I’m computing Jacobi sum of cubic residue symbol as follows:

```
N=3
x=polygen(ZZ,'x')
K.<z>=CyclotomicField(N)
p=-4-3*z
P = K.ideal(p)
sum([K(a).residue_symbol(P,N)*K(1-a).residue_symbol(P,N) for a in [2..P.norm()-1] if a not in P and 1-a not in P])
```

The output is `-3*z - 4`

. This is correct.

But I wrote another equivalent code:

```
def Jacobi(P,l,j):
x=sum([K(a).residue_symbol(P,l)^j*K(1-a).residue_symbol(P,l)^j for a in range(2, P.norm()-1) if a not in P and 1-a not in P])
return x
N=3
x=polygen(ZZ,'x')
K.<z>=CyclotomicField(N)
p=-4-3*z
P = K.ideal(p)
Jacobi(P,N,1)
```

Then the output is `-4*z - 4`

, this is odd. Where is wrong?

You have different summation ranges.

`range`

stops just before its upper boundOh my goodness.Thank you.

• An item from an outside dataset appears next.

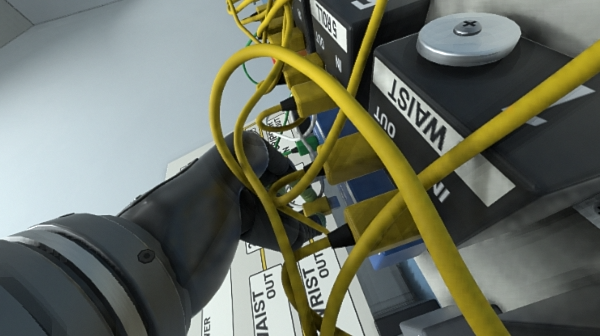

On a different note - there is no need to create a list to sum up its elements, that is, instead of

`sum([...])`

you can do simply`sum(...)`

, which may save some memory when the number of terms is large.And same for

`[2..P.norm()-1]`

- there is no need to create a list here, generator`(2..P.norm()-1)`

(or`range()`

) is well sufficient for summation purposes.